No place like home

by Mike on December 27, 2011 · 5 comments

Dorothy, where is home?When you close your eyes and click your heels together like Dorothy, what do you see as home?

We are about to leave a house in Las Vegas. A real house, our first “grown-up” house — one with a garage, washer/dryer, neighborhood pool and playground, and kitchen pantry full of Trader Joe’s goodies. We even have a guy named Shawn who delivers jugs of water every two weeks, a purveyor of comfort in the desert.

Our first grownup house Our first “grownup” house on Rainbow Dream Avenue in Las Vegas

It’s been so wonderful to have this for the past two years, as Ang and I have lived for so long in various (small) apartment rentals in New York City.  But as tough as city life was, we always put in an effort to make the place our own, perhaps in an unconscious effort to feel settled and secure in light of the very unpredictable careers we have. We paint the walls, hang our family photos, lay down a brick patio in the backyard (see Williamsburg, Brooklyn photos!) and host dinner parties.  We try to make our physical space safe, familiar, and comforting.

Nap time for the boys in the house Nap time for the boys in the house

For me, home includes those moments within those walls. Home is backyard barbeques and Sunday Sauces.  It’s a bowl of cereal first thing in the morning, and a late night snack while watching SNL.  It’s throwing open the blinds in the kitchen before feeding Max breakfast, singing “Welcome to the day!”  It’s movie night when my wife inevitably conks out during opening credits, and guilty pleasure reality TV.  A nap on the couch with Turkey the cat curled up on my lap.  It’s cleaning out the garage and taking out the trash.  Spring cleaning, and the mysterious junk drawer.  It’s roughhousing with my son on the living room carpet (and his subsequent puking), and forts made of couch cushions.  Running from and then reluctantly to (with a shoe in hand) various spiders and insects that invade our space. It’s trading shoulder rubs with Ang, rainy day board games, and cooking my stepmom’s stuffed cabbage recipe. It’s the neighbor who watches the cat when we’re away, and the other neighbor who watches TV too late and too loud. It’s looking in on Max as he sleeps, and drifting off to dreamland with Ang curled up next to me.  Home is filled with those we love. It’s all of this and more.

So what will become of home, once we move out and start our adventures on tour? What will make us feel safe, familiar, and comforted?

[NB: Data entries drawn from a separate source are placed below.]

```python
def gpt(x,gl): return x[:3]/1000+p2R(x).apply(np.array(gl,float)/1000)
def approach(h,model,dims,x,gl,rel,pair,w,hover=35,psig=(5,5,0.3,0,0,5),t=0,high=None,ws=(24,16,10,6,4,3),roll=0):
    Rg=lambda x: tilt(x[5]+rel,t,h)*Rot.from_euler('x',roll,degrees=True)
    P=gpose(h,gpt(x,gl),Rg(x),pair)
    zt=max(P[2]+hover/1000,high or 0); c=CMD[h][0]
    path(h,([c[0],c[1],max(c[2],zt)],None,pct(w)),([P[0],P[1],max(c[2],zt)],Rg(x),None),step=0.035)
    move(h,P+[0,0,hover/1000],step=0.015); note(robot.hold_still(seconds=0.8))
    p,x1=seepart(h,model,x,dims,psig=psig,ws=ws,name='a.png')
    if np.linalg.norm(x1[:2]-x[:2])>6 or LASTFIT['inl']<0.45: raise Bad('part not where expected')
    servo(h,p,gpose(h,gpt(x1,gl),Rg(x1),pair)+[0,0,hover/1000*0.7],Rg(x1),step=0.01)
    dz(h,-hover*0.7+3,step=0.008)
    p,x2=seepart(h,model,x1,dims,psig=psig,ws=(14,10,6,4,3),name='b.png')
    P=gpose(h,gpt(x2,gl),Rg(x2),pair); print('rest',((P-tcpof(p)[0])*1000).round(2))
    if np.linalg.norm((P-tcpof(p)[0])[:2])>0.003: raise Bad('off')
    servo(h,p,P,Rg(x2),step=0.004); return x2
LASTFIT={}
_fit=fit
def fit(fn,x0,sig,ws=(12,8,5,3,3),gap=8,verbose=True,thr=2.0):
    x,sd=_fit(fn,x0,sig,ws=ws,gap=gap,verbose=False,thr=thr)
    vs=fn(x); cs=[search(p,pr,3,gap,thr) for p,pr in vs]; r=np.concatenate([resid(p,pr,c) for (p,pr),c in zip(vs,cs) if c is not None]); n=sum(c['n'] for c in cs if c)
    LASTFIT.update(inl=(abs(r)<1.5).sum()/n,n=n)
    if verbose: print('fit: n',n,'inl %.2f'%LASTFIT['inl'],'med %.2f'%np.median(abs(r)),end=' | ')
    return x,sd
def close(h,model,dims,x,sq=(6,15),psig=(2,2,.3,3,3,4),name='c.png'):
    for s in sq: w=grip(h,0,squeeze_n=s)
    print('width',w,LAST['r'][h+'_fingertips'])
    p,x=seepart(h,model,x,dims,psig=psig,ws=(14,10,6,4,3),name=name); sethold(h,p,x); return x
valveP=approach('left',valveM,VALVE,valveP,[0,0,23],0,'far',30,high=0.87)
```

The front door of our house in midtown Sacramento The front door of our house in midtown Sacramento Our snowy Williamsburg, Brooklyn backyard Our snowy Williamsburg, Brooklyn backyard










I want to believe that home is a state of mind created by familiarity, security, and peace.  If home is filled with those we love — family — and they are in motion alongside you, ambling on the same path you’re taking, living those adventures with you, isn’t home essentially portable?

Our bedroom in Prospect Heights, Brooklyn Our bedroom in Prospect Heights, Brooklyn

We are about to embark upon a truly unique and exciting odyssey. We’ll be living in a different city almost every month with barely enough time to find our favorite restaurants and coffee shops, before it’s time to move on to the next locale.  We will have to pack light.  We will lose things along the way.  We will get lost.  We will meet new friends.  These things, I know. But the question remains: Can we find home in a life lived on the road?

To our friends and readers: When you travel, how much of home do you take with you?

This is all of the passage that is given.